In other words, you open the door to Donald Trump, a blowhard billionaire bully.
But The Donald is
actually doing the GOP a big favor, even if he doesn’t win. He is showing
Republicans exactly what they have become. Look at the percentage of the party
that supports even his craziest, most unconstitutional ideas, such as the ban
on Muslims entering the country. If you don’t like Donald, don’t blame him. He’s
not inventing these wacky positions. He’s not the source of the anger. He’s
merely echoing back to the party faithful what they have come to believe and
feel over the past several years of tea-party hysteria and Faux News misinformation.
His views on Hispanics, on women, on Muslims, on other politicians? He only
spouts them because he is shrewd and understands how much they resonate with the
Republican base. If you don’t like The Donald, maybe you don’t belong in the
Republican Party, because he is merely reflecting its real values, what it has
become.
Not Enough Navel-Gazing
After the
thrashing Mitt Romney received in the 2012 election, the GOP party bosses did
some serious navel-gazing. They even commissioned a study to identify what they
would need to do to win the presidency in 2016. The results were predictable.
Demographics in the country were changing. Older white males, who represent the
GOP base, were a shrinking segment of society. They would have to find ways to
appeal to ethnic minorities, women, and younger voters. They would have to
choose a candidate who was not so far right that he would turn off the moderate
independents. So, how did this little exercise in self-analysis go? Obviously,
there was not nearly enough navel-gazing.
Look at the roster
of candidates the GOP has fielded. Not a moderate in the bunch. Well, maybe
John Kasich. On some issues. But who are the leaders at this point, as we head
into the first primaries? Donald Trump, Ted Cruz, Marco Rubio, and a rapidly
fading Ben Carson. Ted Cruz? Seriously? He’s the best hope for beating Trump?

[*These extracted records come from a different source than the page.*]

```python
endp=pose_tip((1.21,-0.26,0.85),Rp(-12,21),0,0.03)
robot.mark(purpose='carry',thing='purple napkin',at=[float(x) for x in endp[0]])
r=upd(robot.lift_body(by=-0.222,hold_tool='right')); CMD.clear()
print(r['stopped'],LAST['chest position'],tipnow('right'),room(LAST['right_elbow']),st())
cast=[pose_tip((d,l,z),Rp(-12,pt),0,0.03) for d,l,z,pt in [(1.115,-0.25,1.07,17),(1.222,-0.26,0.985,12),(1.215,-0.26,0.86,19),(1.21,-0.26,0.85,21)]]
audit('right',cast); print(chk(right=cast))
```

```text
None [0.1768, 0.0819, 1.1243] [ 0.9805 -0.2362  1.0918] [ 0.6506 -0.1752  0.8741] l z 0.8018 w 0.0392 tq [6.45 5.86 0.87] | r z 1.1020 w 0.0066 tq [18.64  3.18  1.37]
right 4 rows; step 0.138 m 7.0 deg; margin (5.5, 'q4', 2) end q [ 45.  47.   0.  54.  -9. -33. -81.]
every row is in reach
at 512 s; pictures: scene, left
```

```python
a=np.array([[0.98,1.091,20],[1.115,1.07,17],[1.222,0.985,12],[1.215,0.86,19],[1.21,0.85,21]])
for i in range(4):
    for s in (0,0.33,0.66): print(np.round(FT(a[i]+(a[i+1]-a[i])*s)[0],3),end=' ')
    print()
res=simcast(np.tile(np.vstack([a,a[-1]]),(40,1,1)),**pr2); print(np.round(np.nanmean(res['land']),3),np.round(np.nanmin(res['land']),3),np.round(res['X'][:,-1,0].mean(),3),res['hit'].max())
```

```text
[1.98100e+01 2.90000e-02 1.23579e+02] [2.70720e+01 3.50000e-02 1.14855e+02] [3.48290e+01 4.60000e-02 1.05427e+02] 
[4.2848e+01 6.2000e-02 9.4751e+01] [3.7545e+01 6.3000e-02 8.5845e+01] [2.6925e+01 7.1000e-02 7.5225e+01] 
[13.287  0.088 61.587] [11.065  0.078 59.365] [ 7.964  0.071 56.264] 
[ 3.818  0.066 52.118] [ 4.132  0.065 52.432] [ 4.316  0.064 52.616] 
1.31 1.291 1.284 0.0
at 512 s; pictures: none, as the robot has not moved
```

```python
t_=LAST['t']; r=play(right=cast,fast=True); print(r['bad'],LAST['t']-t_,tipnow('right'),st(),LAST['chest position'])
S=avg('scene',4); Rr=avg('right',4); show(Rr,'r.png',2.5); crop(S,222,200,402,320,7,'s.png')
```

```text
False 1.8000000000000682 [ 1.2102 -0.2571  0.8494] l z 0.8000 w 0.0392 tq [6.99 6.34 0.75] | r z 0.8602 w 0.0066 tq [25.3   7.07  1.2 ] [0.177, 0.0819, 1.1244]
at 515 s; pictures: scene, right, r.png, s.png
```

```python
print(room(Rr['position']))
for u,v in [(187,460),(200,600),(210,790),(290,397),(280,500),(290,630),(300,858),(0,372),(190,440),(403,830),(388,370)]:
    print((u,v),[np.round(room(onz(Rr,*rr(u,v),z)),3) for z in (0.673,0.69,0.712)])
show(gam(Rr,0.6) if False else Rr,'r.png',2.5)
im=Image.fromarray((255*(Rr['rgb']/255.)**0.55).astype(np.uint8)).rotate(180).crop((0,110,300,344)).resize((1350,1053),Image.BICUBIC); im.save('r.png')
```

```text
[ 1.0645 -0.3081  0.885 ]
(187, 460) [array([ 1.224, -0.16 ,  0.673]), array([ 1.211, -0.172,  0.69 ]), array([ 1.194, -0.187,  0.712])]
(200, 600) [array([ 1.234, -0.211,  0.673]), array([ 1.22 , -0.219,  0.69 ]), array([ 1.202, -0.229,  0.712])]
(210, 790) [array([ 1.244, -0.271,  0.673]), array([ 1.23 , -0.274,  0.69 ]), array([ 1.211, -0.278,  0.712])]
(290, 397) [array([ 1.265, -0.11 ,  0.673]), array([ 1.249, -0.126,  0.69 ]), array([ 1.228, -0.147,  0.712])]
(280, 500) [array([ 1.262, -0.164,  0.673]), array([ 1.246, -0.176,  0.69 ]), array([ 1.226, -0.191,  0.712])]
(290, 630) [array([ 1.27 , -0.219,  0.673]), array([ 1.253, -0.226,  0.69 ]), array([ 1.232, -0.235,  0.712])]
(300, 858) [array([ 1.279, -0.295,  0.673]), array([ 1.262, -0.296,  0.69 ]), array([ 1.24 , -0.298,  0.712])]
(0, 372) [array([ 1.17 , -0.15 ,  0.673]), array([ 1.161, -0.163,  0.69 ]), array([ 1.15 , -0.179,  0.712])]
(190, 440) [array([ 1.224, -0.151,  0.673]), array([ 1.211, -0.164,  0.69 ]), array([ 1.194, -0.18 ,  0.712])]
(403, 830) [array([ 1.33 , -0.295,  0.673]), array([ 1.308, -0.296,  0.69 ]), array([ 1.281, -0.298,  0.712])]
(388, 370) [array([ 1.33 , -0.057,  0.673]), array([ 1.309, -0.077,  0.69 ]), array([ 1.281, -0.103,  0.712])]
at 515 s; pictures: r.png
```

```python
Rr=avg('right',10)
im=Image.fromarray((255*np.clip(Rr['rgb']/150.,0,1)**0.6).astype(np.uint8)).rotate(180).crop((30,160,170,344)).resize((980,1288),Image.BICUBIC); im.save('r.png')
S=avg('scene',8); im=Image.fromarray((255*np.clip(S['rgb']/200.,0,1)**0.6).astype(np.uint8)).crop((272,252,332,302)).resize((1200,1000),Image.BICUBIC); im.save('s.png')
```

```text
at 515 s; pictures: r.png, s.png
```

Cruz couldn’t get 10 percent of the moderate vote. He annoys even his fellow
Republican Senators. So much for the GOP learning anything from its own self-study.
This is a party that is totally rudderless and is searching in all the wrong
places for its soul.
So?
Well, maybe more right-leaning
LDS voters ought to look at the party they support and recognize it for what it
has become—and reconsider how they vote.
Bernie Sanders,
anyone?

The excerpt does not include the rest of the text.